この記事は2026年6月12日に「きんざいOnline:週刊金融財政事情」で公開された「足元で精彩を欠くなか、AI時代で試されるインドIT株」を一部編集し、転載したものです。
インドの株式市場で、かつて成長期待の象徴だったIT株が精彩を欠いている。2024年末を100とすると、26年5月末時点でNifty50が横ばい圏にある一方、Nifty ITは約3分の1下落している(図表)。IT株の出遅れは一時的な調整ではなく、昨年来続く構造的な再評価の動きといえる。
もっとも、すべてが一様に売られているわけではなく、中堅IT企業はニッチなAI(人工知能)案件等で健闘している。指数の低迷は、TCSやインフォシスなど大手企業への成長期待低下を強く映したものだ。
背景には、米欧企業のIT投資における「AIシフト」がある。IT産業は輸出依存度が高く、米欧の金利環境や米国の保護主義的な政策動向が受注やコストに直結しやすい。現在、顧客企業は生成AIへの投資を優先する一方、その予算を捻出するために従来型の保守・運用への支出を厳しく絞り込んでいる。
このように顧客はAIの投資対効果を見極める段階にあり、全体的にIT予算が膨らまない状況にある。そうしたなか、案件数で稼ぐのではなく、高付加価値な専門性が問われる局面に入っている。
もう一つの構造変化が、生成AIと自社拠点(GCC)拡大がもたらす「従来型モデルの限界」だ。生成AIがコード作成等の工数を減らすことは、工数を売上げに変えてきたインドITの根幹を揺るがす。
さらにAIを活用することによる生産性向上は、欧米企業がデジタル業務をGCCで内製化する動きを後押しし、外部委託先への価格交渉力を強めている。足元のルピー安は本来ならば追い風だが、それを打ち消すくらい価格下押し圧力が強いのは、この複合的な逆風によるものだ。生成AIは顧客企業のビジネスを高度化する一方で、ITベンダーに収益モデルの転換を迫っている。
もっとも、一部の大手の業績に明るい兆しは出ている。最大手のTCSは26年度第4四半期決算で3四半期連続の増収となった。AI関連の年率売上高も23億ドル(約3,680億円)を超え、顧客のAI活用が実装段階へ進みつつあることを示した。

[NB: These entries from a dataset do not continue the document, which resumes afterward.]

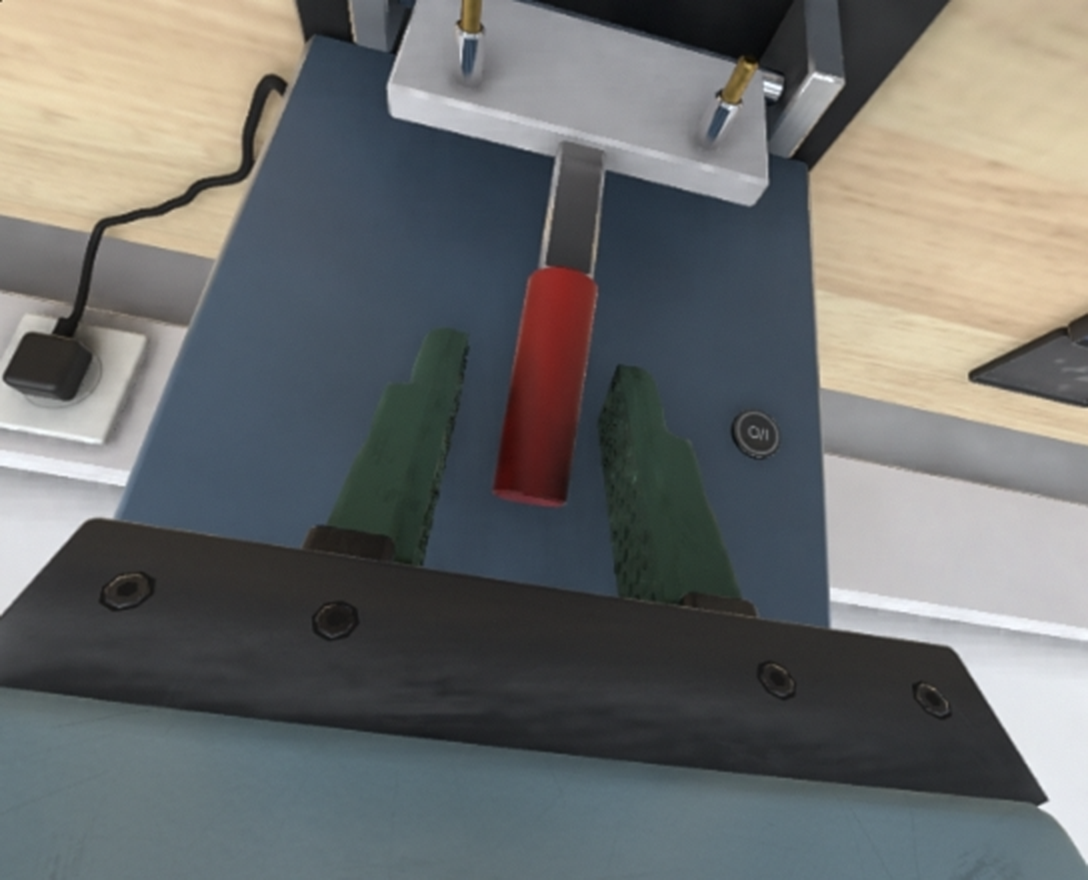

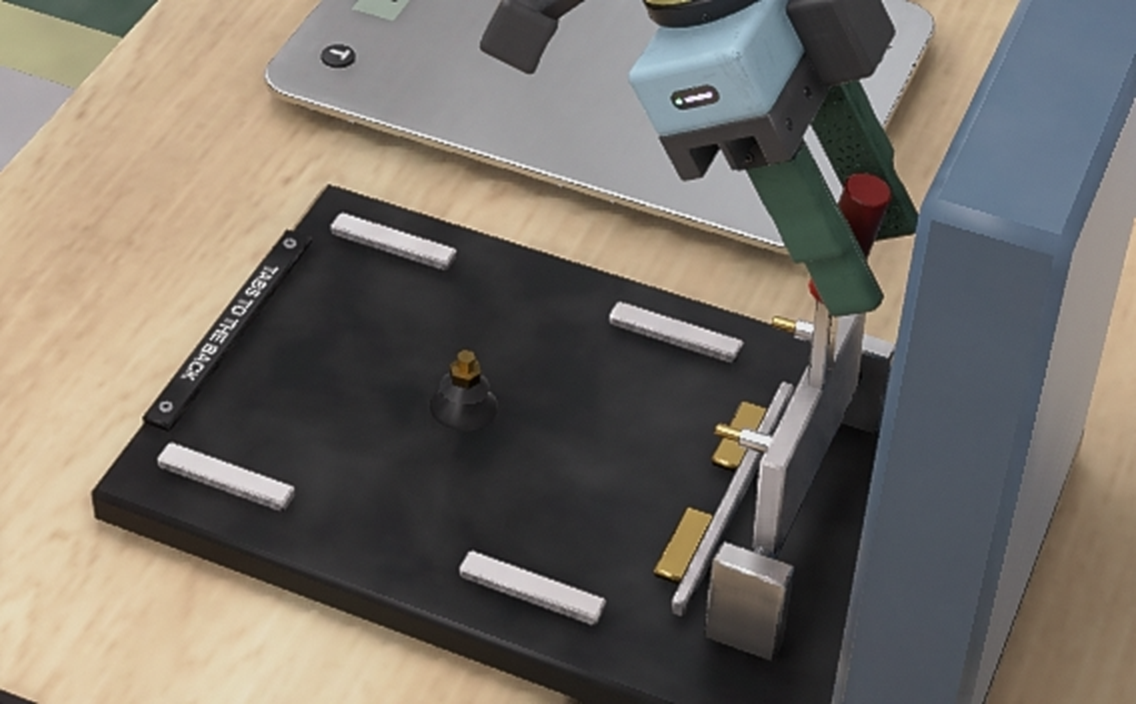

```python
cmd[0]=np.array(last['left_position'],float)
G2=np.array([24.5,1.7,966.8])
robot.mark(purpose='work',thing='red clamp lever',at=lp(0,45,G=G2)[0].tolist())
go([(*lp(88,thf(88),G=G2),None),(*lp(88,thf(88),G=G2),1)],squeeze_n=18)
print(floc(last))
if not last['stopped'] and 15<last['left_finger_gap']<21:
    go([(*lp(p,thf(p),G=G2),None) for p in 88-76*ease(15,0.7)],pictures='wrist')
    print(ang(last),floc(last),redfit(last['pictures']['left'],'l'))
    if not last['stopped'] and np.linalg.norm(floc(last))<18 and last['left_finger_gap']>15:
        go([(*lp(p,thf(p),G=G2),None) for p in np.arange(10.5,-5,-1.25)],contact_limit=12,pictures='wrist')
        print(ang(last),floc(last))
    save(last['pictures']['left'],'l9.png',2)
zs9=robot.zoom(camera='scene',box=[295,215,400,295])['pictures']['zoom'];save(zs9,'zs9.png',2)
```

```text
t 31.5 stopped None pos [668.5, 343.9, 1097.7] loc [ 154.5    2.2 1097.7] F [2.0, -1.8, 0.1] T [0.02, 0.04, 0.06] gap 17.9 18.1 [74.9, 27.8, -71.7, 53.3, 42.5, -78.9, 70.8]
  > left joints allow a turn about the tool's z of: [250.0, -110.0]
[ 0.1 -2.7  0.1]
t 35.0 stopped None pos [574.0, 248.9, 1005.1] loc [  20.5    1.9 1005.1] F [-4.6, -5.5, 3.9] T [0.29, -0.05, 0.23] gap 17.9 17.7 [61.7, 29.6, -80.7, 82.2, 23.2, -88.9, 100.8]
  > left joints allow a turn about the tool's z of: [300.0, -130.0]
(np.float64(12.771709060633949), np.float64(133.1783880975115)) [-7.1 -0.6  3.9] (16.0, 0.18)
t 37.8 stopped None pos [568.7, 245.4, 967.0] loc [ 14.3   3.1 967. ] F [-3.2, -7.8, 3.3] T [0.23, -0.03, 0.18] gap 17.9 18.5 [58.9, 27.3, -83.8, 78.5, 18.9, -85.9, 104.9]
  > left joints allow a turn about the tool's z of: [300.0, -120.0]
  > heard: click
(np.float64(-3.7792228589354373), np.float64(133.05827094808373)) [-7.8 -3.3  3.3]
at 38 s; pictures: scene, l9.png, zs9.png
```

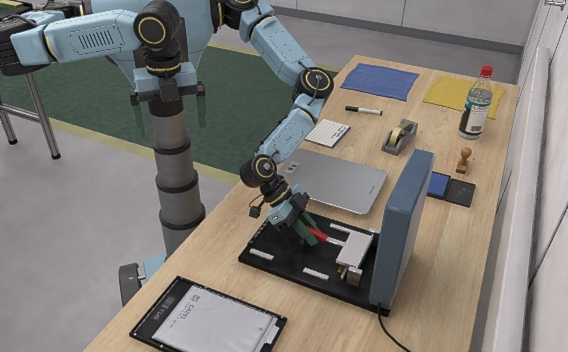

一方、インフォシスも足元の底打ちは示したものの、26年度の売上成長率見通しは固定為替ベースで1.5~3.5%にとどまり、本格的な回復に向けて慎重な見方を維持している。AI需要は現れ始めているが、従来型サービスの鈍化を補うには、なお時間を要する。
今後の焦点は、AI需要を売上げと利益にどこまで反映できるかに移る。Nifty ITの株価収益率(PER)はNifty50を下回り、かつて高い資本利益率(ROE)を背景に付与されていたプレミアムは大きく剥落した。本格的な反転には、AI案件の増加が全体の利益率改善につながることを示す必要がある。短期的には米欧景気の不透明感から相対劣位は続くが、大型案件の収益化が確認されれば、現在の低迷は中期的な見直し買いの起点となり得る。